Devon doesn't put all its eggs in one basket, however. It's also invested in another play, the Permian Basin.

Texas, the land of opportunity
The Permian Basin, located in Texas, offers amazing growth potential. Devon is a major land holder in the Basin with 1.3 million net acres in the play. This huge position has given Devon over 8,000 possible locations to drill with 2.8 billion barrels of oil equivalent in recoverable reserves for Devon to extract.

Devon sees the potential of this field and has plans to complete 300 wells in 2013 with 27 rigs operating in the area. This will enable Devon to meet its guidance to boost production in the area by 40% in 2013.

Devon is worth considering because of the numerous shale plays that offer long growth runways for years to come. Onshore North American oil production will keep increasing for years to come, allowing Devon to invest the additional cash flow right back into its business.

Another play that offers similar growth potential is the iconic Bakken up in North Dakota, and Marathon Oil (NYSE:MRO) keeps raising production estimates in the area every year.

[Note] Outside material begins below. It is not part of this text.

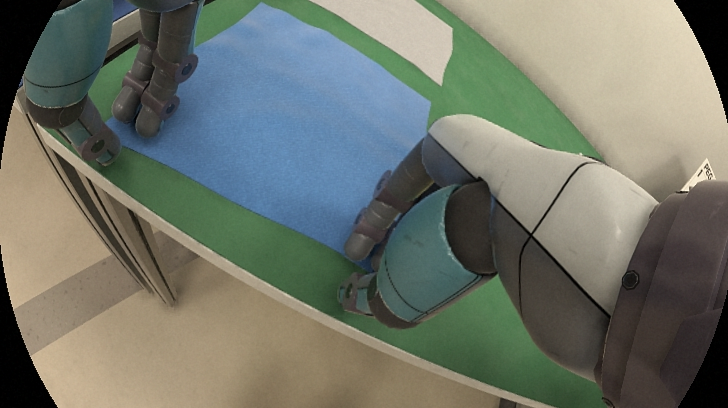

A little bit more, and a little bit more, and BOOM
In 2009, Marathon saw Bakken production peaking in 2014 and then slowly declining. By 2012, Marathon saw 2014 as the time when production would take off and start significantly increasing. Now, in 2013, Marathon sees this as the year of booming production and has forecasted growth increases all the way through 2018.

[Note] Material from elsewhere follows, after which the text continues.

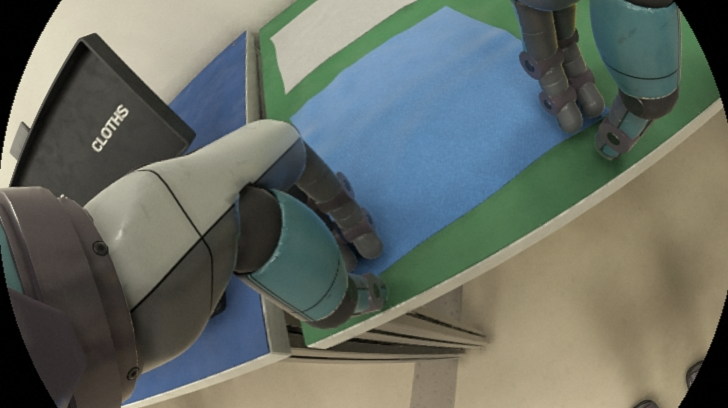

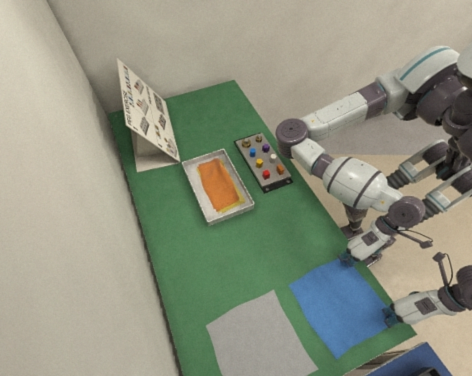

This is a very good sign and has been aided by increasing 30-day production levels. In 2008 Marathon's average 30-day production level was around 150 barrels per day in the play. That average has increased by 500% since then to about 850 barrels per day.

This boom in output allows Marathon to make the most out of each well. Further production growth could come from Marathon using only multi-pad drilling going forward and testing the deeper benches of the play.

Marathon sees plenty of potential in the Bakken, and investors should too as Marathon plans on increasing its investment in the play while utilizing better drilling techniques to maximize output. 

Kodiak signs
Kodiak Oil and Gas (NYSE:KOG) is a pure Bakken play that has experienced triple-digit production growth each year for the past few years due to increased levels of drilling.

In the fourth quarter 2012 conference call, management guided to drill 61 net wells in the Bakken for 2013. As of now, management is guiding for 100 net well completions. As such, Kodiak's capital expenditure budget increased from $600 million to $1 billion.

This is very promising because higher levels of oil output (Kodiak's production is 94% oil) result in larger cash flows, which enables the company to invest more back into the business.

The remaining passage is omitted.